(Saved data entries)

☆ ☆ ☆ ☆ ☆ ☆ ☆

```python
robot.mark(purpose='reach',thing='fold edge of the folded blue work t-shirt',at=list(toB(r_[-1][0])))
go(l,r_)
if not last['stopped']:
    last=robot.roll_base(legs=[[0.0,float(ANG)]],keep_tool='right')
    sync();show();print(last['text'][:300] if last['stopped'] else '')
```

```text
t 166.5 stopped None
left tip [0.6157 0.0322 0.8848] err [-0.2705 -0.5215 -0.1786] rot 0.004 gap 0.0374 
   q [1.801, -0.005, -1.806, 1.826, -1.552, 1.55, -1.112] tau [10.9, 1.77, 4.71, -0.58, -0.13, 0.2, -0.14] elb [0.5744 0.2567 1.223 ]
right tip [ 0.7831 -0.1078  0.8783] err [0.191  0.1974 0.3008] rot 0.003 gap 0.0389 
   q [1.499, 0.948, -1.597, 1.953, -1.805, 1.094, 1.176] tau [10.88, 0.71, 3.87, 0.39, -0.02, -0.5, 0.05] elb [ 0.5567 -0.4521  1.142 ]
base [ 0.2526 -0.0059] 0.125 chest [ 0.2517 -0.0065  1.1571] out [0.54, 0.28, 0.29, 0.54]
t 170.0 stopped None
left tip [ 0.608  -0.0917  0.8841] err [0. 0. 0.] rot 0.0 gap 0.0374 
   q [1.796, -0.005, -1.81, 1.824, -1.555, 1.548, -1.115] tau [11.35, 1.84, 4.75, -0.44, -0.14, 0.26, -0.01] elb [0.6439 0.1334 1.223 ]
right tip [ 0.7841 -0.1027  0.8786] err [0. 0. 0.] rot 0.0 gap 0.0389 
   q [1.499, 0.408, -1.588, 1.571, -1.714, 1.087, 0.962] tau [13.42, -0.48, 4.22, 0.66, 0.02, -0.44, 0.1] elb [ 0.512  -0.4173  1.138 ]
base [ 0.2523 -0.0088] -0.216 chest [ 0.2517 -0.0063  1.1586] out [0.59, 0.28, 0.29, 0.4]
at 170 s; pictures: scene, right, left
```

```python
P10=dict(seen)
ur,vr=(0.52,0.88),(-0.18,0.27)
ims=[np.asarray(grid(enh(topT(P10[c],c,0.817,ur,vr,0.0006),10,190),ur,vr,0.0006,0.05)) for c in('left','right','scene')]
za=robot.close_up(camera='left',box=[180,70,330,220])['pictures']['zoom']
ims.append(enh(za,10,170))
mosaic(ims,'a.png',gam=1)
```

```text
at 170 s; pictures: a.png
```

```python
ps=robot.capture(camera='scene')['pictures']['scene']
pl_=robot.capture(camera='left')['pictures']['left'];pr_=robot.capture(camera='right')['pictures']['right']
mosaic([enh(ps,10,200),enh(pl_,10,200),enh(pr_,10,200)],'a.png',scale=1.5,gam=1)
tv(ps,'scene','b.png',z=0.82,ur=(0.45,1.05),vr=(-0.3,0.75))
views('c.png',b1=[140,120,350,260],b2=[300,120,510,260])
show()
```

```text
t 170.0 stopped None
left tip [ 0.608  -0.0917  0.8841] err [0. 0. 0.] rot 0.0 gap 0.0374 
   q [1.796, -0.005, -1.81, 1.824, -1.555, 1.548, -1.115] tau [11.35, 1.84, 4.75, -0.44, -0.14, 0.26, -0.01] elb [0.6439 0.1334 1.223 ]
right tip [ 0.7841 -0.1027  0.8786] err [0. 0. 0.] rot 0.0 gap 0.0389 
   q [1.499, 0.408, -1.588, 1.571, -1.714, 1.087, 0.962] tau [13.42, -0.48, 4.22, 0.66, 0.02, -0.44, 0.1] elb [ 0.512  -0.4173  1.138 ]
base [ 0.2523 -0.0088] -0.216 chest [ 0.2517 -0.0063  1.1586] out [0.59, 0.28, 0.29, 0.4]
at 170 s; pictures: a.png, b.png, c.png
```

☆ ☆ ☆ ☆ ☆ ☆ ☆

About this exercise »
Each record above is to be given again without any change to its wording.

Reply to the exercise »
```python
robot.mark(purpose='reach',thing='fold edge of the folded blue work t-shirt',at=list(toB(r_[-1][0])))
go(l,r_)
if not last['stopped']:
    last=robot.roll_base(legs=[[0.0,float(ANG)]],keep_tool='right')
    sync();show();print(last['text'][:300] if last['stopped'] else '')
```

```text
t 166.5 stopped None
left tip [0.6157 0.0322 0.8848] err [-0.2705 -0.5215 -0.1786] rot 0.004 gap 0.0374 
   q [1.801, -0.005, -1.806, 1.826, -1.552, 1.55, -1.112] tau [10.9, 1.77, 4.71, -0.58, -0.13, 0.2, -0.14] elb [0.5744 0.2567 1.223 ]
right tip [ 0.7831 -0.1078  0.8783] err [0.191  0.1974 0.3008] rot 0.003 gap 0.0389 
   q [1.499, 0.948, -1.597, 1.953, -1.805, 1.094, 1.176] tau [10.88, 0.71, 3.87, 0.39, -0.02, -0.5, 0.05] elb [ 0.5567 -0.4521  1.142 ]
base [ 0.2526 -0.0059] 0.125 chest [ 0.2517 -0.0065  1.1571] out [0.54, 0.28, 0.29, 0.54]
t 170.0 stopped None
left tip [ 0.608  -0.0917  0.8841] err [0. 0. 0.] rot 0.0 gap 0.0374 
   q [1.796, -0.005, -1.81, 1.824, -1.555, 1.548, -1.115] tau [11.35, 1.84, 4.75, -0.44, -0.14, 0.26, -0.01] elb [0.6439 0.1334 1.223 ]
right tip [ 0.7841 -0.1027  0.8786] err [0. 0. 0.] rot 0.0 gap 0.0389 
   q [1.499, 0.408, -1.588, 1.571, -1.714, 1.087, 0.962] tau [13.42, -0.48, 4.22, 0.66, 0.02, -0.44, 0.1] elb [ 0.512  -0.4173  1.138 ]
base [ 0.2523 -0.0088] -0.216 chest [ 0.2517 -0.0063  1.1586] out [0.59, 0.28, 0.29, 0.4]
at 170 s; pictures: scene, right, left
```

```python
P10=dict(seen)
ur,vr=(0.52,0.88),(-0.18,0.27)
ims=[np.asarray(grid(enh(topT(P10[c],c,0.817,ur,vr,0.0006),10,190),ur,vr,0.0006,0.05)) for c in('left','right','scene')]
za=robot.close_up(camera='left',box=[180,70,330,220])['pictures']['zoom']
ims.append(enh(za,10,170))
mosaic(ims,'a.png',gam=1)
```

```text
at 170 s; pictures: a.png
```

```python
ps=robot.capture(camera='scene')['pictures']['scene']
pl_=robot.capture(camera='left')['pictures']['left'];pr_=robot.capture(camera='right')['pictures']['right']
mosaic([enh(ps,10,200),enh(pl_,10,200),enh(pr_,10,200)],'a.png',scale=1.5,gam=1)
tv(ps,'scene','b.png',z=0.82,ur=(0.45,1.05),vr=(-0.3,0.75))
views('c.png',b1=[140,120,350,260],b2=[300,120,510,260])
show()
```

```text
t 170.0 stopped None
left tip [ 0.608  -0.0917  0.8841] err [0. 0. 0.] rot 0.0 gap 0.0374 
   q [1.796, -0.005, -1.81, 1.824, -1.555, 1.548, -1.115] tau [11.35, 1.84, 4.75, -0.44, -0.14, 0.26, -0.01] elb [0.6439 0.1334 1.223 ]
right tip [ 0.7841 -0.1027  0.8786] err [0. 0. 0.] rot 0.0 gap 0.0389 
   q [1.499, 0.408, -1.588, 1.571, -1.714, 1.087, 0.962] tau [13.42, -0.48, 4.22, 0.66, 0.02, -0.44, 0.1] elb [ 0.512  -0.4173  1.138 ]
base [ 0.2523 -0.0088] -0.216 chest [ 0.2517 -0.0063  1.1586] out [0.59, 0.28, 0.29, 0.4]
at 170 s; pictures: a.png, b.png, c.png
```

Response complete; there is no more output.